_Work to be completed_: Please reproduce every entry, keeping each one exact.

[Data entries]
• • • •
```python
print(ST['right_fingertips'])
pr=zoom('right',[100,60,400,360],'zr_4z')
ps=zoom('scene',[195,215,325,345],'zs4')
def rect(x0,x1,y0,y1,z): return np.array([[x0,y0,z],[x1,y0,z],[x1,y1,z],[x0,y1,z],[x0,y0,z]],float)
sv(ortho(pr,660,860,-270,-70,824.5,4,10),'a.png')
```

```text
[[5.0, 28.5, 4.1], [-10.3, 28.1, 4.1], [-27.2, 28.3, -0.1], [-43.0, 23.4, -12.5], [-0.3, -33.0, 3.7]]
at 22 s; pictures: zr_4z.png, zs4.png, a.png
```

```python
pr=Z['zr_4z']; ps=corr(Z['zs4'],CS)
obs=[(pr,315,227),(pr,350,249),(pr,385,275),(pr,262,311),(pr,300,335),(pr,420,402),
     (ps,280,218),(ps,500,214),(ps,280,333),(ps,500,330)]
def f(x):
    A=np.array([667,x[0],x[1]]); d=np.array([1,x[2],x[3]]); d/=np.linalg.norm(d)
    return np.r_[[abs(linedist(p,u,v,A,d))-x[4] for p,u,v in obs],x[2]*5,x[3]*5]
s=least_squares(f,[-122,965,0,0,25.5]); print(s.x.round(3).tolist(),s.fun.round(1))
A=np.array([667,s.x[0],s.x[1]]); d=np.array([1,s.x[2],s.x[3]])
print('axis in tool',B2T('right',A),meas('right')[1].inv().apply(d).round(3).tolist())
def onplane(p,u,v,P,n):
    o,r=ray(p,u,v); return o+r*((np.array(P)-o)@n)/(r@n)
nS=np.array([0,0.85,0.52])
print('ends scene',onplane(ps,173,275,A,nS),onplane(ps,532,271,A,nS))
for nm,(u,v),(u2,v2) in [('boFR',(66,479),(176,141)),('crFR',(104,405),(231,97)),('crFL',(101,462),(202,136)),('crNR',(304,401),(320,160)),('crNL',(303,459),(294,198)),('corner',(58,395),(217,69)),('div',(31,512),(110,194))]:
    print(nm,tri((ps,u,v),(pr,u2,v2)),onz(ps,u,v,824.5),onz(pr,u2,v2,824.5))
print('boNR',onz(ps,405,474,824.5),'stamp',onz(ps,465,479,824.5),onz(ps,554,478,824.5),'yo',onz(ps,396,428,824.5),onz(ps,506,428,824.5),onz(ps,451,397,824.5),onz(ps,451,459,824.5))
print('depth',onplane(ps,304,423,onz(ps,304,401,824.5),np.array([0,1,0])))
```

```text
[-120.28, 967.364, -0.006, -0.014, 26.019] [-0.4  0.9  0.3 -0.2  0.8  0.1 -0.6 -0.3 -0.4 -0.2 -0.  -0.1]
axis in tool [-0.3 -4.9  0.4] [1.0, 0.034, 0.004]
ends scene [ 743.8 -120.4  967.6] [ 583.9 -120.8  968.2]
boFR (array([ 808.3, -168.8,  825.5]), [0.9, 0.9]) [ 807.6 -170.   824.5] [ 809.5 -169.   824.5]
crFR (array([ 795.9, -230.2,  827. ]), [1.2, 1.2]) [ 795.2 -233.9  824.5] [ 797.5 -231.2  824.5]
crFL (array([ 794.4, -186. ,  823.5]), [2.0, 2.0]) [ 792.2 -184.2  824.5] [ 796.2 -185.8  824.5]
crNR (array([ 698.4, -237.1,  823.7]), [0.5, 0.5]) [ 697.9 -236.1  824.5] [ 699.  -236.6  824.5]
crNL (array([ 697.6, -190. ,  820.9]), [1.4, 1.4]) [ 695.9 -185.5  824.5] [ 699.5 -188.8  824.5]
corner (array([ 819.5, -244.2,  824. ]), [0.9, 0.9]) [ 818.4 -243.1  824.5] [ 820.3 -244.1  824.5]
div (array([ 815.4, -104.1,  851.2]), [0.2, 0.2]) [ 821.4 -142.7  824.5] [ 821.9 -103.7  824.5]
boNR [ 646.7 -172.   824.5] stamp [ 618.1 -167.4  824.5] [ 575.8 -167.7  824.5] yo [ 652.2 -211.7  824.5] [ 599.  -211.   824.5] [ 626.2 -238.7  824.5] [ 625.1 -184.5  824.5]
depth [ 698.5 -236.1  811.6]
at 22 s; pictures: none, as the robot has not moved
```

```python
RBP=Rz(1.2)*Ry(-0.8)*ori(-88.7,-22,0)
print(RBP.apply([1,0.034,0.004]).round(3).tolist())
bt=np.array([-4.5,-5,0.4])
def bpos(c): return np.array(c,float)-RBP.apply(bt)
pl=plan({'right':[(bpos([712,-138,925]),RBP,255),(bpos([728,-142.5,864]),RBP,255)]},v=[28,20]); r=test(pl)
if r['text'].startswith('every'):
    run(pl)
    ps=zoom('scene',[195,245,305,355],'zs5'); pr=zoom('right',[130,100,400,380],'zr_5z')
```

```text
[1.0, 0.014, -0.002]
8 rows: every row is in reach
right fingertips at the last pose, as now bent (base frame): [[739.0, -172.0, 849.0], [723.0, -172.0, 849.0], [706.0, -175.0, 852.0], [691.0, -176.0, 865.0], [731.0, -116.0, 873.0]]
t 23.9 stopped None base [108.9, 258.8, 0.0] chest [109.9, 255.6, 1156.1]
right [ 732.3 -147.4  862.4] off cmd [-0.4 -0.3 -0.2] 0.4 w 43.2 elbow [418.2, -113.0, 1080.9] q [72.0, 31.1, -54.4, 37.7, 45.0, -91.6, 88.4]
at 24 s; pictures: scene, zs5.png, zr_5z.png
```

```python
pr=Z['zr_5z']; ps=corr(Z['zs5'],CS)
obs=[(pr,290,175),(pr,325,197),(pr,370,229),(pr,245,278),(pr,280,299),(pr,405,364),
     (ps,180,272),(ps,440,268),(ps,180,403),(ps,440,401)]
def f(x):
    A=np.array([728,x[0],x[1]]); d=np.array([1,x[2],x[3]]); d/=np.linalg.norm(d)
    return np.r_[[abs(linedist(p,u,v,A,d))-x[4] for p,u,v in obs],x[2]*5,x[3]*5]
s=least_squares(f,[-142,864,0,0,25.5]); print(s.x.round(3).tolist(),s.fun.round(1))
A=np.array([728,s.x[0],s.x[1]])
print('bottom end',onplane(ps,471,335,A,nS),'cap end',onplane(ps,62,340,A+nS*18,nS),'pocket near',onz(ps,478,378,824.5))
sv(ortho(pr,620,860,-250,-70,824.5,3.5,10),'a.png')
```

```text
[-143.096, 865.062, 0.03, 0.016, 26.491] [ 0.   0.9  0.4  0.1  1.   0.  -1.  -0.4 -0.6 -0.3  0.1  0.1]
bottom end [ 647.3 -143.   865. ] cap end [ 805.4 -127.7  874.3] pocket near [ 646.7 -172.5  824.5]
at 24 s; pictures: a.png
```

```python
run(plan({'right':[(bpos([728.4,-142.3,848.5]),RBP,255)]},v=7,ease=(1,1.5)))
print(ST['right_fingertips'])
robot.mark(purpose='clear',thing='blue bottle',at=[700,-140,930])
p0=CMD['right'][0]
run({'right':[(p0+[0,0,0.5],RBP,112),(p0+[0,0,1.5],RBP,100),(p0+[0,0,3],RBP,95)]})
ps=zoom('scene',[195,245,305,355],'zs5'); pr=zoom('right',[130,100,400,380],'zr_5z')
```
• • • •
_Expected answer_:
```python
print(ST['right_fingertips'])
pr=zoom('right',[100,60,400,360],'zr_4z')
ps=zoom('scene',[195,215,325,345],'zs4')
def rect(x0,x1,y0,y1,z): return np.array([[x0,y0,z],[x1,y0,z],[x1,y1,z],[x0,y1,z],[x0,y0,z]],float)
sv(ortho(pr,660,860,-270,-70,824.5,4,10),'a.png')
```

```text
[[5.0, 28.5, 4.1], [-10.3, 28.1, 4.1], [-27.2, 28.3, -0.1], [-43.0, 23.4, -12.5], [-0.3, -33.0, 3.7]]
at 22 s; pictures: zr_4z.png, zs4.png, a.png
```

```python
pr=Z['zr_4z']; ps=corr(Z['zs4'],CS)
obs=[(pr,315,227),(pr,350,249),(pr,385,275),(pr,262,311),(pr,300,335),(pr,420,402),
     (ps,280,218),(ps,500,214),(ps,280,333),(ps,500,330)]
def f(x):
    A=np.array([667,x[0],x[1]]); d=np.array([1,x[2],x[3]]); d/=np.linalg.norm(d)
    return np.r_[[abs(linedist(p,u,v,A,d))-x[4] for p,u,v in obs],x[2]*5,x[3]*5]
s=least_squares(f,[-122,965,0,0,25.5]); print(s.x.round(3).tolist(),s.fun.round(1))
A=np.array([667,s.x[0],s.x[1]]); d=np.array([1,s.x[2],s.x[3]])
print('axis in tool',B2T('right',A),meas('right')[1].inv().apply(d).round(3).tolist())
def onplane(p,u,v,P,n):
    o,r=ray(p,u,v); return o+r*((np.array(P)-o)@n)/(r@n)
nS=np.array([0,0.85,0.52])
print('ends scene',onplane(ps,173,275,A,nS),onplane(ps,532,271,A,nS))
for nm,(u,v),(u2,v2) in [('boFR',(66,479),(176,141)),('crFR',(104,405),(231,97)),('crFL',(101,462),(202,136)),('crNR',(304,401),(320,160)),('crNL',(303,459),(294,198)),('corner',(58,395),(217,69)),('div',(31,512),(110,194))]:
    print(nm,tri((ps,u,v),(pr,u2,v2)),onz(ps,u,v,824.5),onz(pr,u2,v2,824.5))
print('boNR',onz(ps,405,474,824.5),'stamp',onz(ps,465,479,824.5),onz(ps,554,478,824.5),'yo',onz(ps,396,428,824.5),onz(ps,506,428,824.5),onz(ps,451,397,824.5),onz(ps,451,459,824.5))
print('depth',onplane(ps,304,423,onz(ps,304,401,824.5),np.array([0,1,0])))
```

```text
[-120.28, 967.364, -0.006, -0.014, 26.019] [-0.4  0.9  0.3 -0.2  0.8  0.1 -0.6 -0.3 -0.4 -0.2 -0.  -0.1]
axis in tool [-0.3 -4.9  0.4] [1.0, 0.034, 0.004]
ends scene [ 743.8 -120.4  967.6] [ 583.9 -120.8  968.2]
boFR (array([ 808.3, -168.8,  825.5]), [0.9, 0.9]) [ 807.6 -170.   824.5] [ 809.5 -169.   824.5]
crFR (array([ 795.9, -230.2,  827. ]), [1.2, 1.2]) [ 795.2 -233.9  824.5] [ 797.5 -231.2  824.5]
crFL (array([ 794.4, -186. ,  823.5]), [2.0, 2.0]) [ 792.2 -184.2  824.5] [ 796.2 -185.8  824.5]
crNR (array([ 698.4, -237.1,  823.7]), [0.5, 0.5]) [ 697.9 -236.1  824.5] [ 699.  -236.6  824.5]
crNL (array([ 697.6, -190. ,  820.9]), [1.4, 1.4]) [ 695.9 -185.5  824.5] [ 699.5 -188.8  824.5]
corner (array([ 819.5, -244.2,  824. ]), [0.9, 0.9]) [ 818.4 -243.1  824.5] [ 820.3 -244.1  824.5]
div (array([ 815.4, -104.1,  851.2]), [0.2, 0.2]) [ 821.4 -142.7  824.5] [ 821.9 -103.7  824.5]
boNR [ 646.7 -172.   824.5] stamp [ 618.1 -167.4  824.5] [ 575.8 -167.7  824.5] yo [ 652.2 -211.7  824.5] [ 599.  -211.   824.5] [ 626.2 -238.7  824.5] [ 625.1 -184.5  824.5]
depth [ 698.5 -236.1  811.6]
at 22 s; pictures: none, as the robot has not moved
```

```python
RBP=Rz(1.2)*Ry(-0.8)*ori(-88.7,-22,0)
print(RBP.apply([1,0.034,0.004]).round(3).tolist())
bt=np.array([-4.5,-5,0.4])
def bpos(c): return np.array(c,float)-RBP.apply(bt)
pl=plan({'right':[(bpos([712,-138,925]),RBP,255),(bpos([728,-142.5,864]),RBP,255)]},v=[28,20]); r=test(pl)
if r['text'].startswith('every'):
    run(pl)
    ps=zoom('scene',[195,245,305,355],'zs5'); pr=zoom('right',[130,100,400,380],'zr_5z')
```

```text
[1.0, 0.014, -0.002]
8 rows: every row is in reach
right fingertips at the last pose, as now bent (base frame): [[739.0, -172.0, 849.0], [723.0, -172.0, 849.0], [706.0, -175.0, 852.0], [691.0, -176.0, 865.0], [731.0, -116.0, 873.0]]
t 23.9 stopped None base [108.9, 258.8, 0.0] chest [109.9, 255.6, 1156.1]
right [ 732.3 -147.4  862.4] off cmd [-0.4 -0.3 -0.2] 0.4 w 43.2 elbow [418.2, -113.0, 1080.9] q [72.0, 31.1, -54.4, 37.7, 45.0, -91.6, 88.4]
at 24 s; pictures: scene, zs5.png, zr_5z.png
```

```python
pr=Z['zr_5z']; ps=corr(Z['zs5'],CS)
obs=[(pr,290,175),(pr,325,197),(pr,370,229),(pr,245,278),(pr,280,299),(pr,405,364),
     (ps,180,272),(ps,440,268),(ps,180,403),(ps,440,401)]
def f(x):
    A=np.array([728,x[0],x[1]]); d=np.array([1,x[2],x[3]]); d/=np.linalg.norm(d)
    return np.r_[[abs(linedist(p,u,v,A,d))-x[4] for p,u,v in obs],x[2]*5,x[3]*5]
s=least_squares(f,[-142,864,0,0,25.5]); print(s.x.round(3).tolist(),s.fun.round(1))
A=np.array([728,s.x[0],s.x[1]])
print('bottom end',onplane(ps,471,335,A,nS),'cap end',onplane(ps,62,340,A+nS*18,nS),'pocket near',onz(ps,478,378,824.5))
sv(ortho(pr,620,860,-250,-70,824.5,3.5,10),'a.png')
```

```text
[-143.096, 865.062, 0.03, 0.016, 26.491] [ 0.   0.9  0.4  0.1  1.   0.  -1.  -0.4 -0.6 -0.3  0.1  0.1]
bottom end [ 647.3 -143.   865. ] cap end [ 805.4 -127.7  874.3] pocket near [ 646.7 -172.5  824.5]
at 24 s; pictures: a.png
```

```python
run(plan({'right':[(bpos([728.4,-142.3,848.5]),RBP,255)]},v=7,ease=(1,1.5)))
print(ST['right_fingertips'])
robot.mark(purpose='clear',thing='blue bottle',at=[700,-140,930])
p0=CMD['right'][0]
run({'right':[(p0+[0,0,0.5],RBP,112),(p0+[0,0,1.5],RBP,100),(p0+[0,0,3],RBP,95)]})
ps=zoom('scene',[195,245,305,355],'zs5'); pr=zoom('right',[130,100,400,380],'zr_5z')
```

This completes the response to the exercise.